JKRowlingIsMyQueen · 28/09/2020 19:05

I just heard about the students in Manchester who are not allowed to leave their dorms.

Why on earth is this allowed to happen? So the rest of us who are not students are allowed to get pissed in a pub, get on a plane and travel abroad and back etc., but if you are a student you are not allowed to LEAVE your dorms?

What science are these kind of rules following? The science of Boris needing more ammo to blame young people for spreading the virus?

I'm losing hope.

OP posts:
XingMing · 28/09/2020 20:29

I can't believe the number of conspiracy theorists discerning ulterior motives where there aren't any. I know, "Just because you're paranoid, it doesn't mean they aren't out to get you"...

It's a virus. It won't answer to reason or whim. But faced with a cohort of several thousand basically healthy young people, it's going to rip through, and the result is the DESIRED herd immunity. Students are the perfect population to allow the viral wave to affect. They have little to do with the main population and most will not suffer any serious consequences.

Zxyzoey31 · 28/09/2020 20:30

It is awful. I can't believe anybody could consider this a humane or sensible option. It is lazy thinking with poor planning.

A new fresher locked in a tiny room by themselves hundreds of miles away from any family or friends. Not even allowed to walk outside. There is a real risk of tragedy.

catlovingdoctor · 28/09/2020 20:31

Absolutely rolling my eyes at all the boomers isolating in their own comfortable homes, often with gardens, who are quite happily advocating locking all these students up in shared, generic flats which they've only just moved into.

xtinak · 28/09/2020 20:32

Really not ok with it.

HesterShaw1 · 28/09/2020 20:32

Well yes @XingMing, I actually agree with you in principle there

However a bit more honesty from the government and the universities about it would be a good start! They can't keep pretending that Covid is uniformly lethal and yet purposely allow students to become a kind of herd immunity reservoir.
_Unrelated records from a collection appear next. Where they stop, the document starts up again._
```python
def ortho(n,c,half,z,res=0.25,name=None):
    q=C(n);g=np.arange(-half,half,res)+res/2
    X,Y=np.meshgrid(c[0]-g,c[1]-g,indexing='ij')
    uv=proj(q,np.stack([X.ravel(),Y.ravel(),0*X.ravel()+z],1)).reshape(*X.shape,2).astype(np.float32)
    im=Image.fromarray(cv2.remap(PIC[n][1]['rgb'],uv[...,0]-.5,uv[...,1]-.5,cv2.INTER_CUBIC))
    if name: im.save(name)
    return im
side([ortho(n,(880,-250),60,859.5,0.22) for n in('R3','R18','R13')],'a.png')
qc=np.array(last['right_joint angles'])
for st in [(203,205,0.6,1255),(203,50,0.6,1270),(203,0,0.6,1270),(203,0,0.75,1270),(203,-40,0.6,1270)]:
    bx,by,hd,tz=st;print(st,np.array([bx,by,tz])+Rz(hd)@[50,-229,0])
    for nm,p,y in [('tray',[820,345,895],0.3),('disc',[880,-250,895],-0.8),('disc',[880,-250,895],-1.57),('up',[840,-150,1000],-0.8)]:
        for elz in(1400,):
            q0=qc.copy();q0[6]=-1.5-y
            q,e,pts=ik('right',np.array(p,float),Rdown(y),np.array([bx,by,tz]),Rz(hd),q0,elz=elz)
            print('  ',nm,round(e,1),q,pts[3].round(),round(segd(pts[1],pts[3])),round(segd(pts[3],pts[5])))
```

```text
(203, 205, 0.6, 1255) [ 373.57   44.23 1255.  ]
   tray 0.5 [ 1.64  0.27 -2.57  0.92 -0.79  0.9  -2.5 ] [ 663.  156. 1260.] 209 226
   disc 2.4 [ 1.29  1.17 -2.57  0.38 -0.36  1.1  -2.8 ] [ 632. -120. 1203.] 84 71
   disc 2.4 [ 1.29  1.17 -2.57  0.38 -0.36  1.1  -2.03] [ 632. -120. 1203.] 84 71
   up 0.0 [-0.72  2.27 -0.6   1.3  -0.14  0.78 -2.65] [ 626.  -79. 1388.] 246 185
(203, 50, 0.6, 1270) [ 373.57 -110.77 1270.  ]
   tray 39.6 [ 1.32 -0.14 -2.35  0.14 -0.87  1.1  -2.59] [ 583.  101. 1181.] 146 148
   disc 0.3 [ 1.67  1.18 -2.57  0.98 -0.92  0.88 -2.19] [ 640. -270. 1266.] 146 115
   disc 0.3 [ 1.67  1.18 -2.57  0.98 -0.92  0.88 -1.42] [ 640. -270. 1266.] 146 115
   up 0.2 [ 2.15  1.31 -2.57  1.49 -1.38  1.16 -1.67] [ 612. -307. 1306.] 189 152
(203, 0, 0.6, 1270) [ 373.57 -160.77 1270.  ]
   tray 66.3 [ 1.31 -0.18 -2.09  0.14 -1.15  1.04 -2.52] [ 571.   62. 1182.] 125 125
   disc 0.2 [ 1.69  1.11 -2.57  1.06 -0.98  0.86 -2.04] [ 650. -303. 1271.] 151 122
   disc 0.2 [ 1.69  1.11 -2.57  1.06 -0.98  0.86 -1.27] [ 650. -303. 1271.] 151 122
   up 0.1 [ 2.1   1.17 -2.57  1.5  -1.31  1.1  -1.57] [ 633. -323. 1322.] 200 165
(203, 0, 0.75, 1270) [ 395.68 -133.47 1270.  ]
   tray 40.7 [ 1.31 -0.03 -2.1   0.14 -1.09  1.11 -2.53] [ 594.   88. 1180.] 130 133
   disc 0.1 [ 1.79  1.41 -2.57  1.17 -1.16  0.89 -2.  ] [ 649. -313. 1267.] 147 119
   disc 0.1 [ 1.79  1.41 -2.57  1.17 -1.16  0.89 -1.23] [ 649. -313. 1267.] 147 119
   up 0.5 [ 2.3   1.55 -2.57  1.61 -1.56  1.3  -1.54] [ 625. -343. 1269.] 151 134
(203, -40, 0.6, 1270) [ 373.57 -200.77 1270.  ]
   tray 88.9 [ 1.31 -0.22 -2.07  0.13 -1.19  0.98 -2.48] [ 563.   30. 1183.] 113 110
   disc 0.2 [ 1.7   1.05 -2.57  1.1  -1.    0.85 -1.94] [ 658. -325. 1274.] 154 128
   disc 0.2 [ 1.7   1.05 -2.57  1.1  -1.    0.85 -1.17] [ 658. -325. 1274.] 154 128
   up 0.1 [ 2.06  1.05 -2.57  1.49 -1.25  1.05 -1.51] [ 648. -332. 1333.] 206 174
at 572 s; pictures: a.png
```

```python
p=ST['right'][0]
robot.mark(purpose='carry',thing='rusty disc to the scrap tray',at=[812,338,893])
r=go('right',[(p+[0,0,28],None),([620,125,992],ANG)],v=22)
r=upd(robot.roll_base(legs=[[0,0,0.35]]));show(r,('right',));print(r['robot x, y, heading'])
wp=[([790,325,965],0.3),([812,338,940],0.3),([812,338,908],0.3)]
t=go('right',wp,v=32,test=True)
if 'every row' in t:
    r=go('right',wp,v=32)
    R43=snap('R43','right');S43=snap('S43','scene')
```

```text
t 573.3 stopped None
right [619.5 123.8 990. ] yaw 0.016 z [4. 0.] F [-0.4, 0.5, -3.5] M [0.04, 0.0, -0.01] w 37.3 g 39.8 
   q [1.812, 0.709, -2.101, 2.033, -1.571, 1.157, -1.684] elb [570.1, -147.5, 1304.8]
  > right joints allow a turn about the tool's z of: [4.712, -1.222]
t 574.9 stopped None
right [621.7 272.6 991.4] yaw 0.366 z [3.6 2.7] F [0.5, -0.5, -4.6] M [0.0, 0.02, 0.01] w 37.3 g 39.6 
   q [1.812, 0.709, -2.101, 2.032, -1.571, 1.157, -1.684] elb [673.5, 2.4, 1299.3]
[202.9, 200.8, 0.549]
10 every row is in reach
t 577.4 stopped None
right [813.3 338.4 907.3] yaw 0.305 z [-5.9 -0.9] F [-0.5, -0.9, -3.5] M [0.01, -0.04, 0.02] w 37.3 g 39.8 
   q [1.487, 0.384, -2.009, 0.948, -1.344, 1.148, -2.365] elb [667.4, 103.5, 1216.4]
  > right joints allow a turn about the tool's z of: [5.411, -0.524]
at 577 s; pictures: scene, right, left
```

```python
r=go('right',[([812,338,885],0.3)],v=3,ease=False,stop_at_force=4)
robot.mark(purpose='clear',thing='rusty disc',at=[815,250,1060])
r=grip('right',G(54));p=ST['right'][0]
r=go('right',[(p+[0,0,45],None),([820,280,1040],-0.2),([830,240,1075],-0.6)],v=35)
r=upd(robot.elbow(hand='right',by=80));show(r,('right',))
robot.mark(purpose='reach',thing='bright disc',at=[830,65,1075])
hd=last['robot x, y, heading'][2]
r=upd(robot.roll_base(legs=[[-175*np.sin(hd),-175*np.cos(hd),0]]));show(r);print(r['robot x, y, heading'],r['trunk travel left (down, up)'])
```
Inkpaperstars · 28/09/2020 20:32

Have you read the thread? People have had their keycards wiped so they cannot leave

I understand that, what I am asking is where the law stands. I would have thought that national law overrides uni policy. So if they were to call for police or legal help, I wonder if they could leave. The university might expel them but even that might be open to appeal, if it was deemed to be unreasonable.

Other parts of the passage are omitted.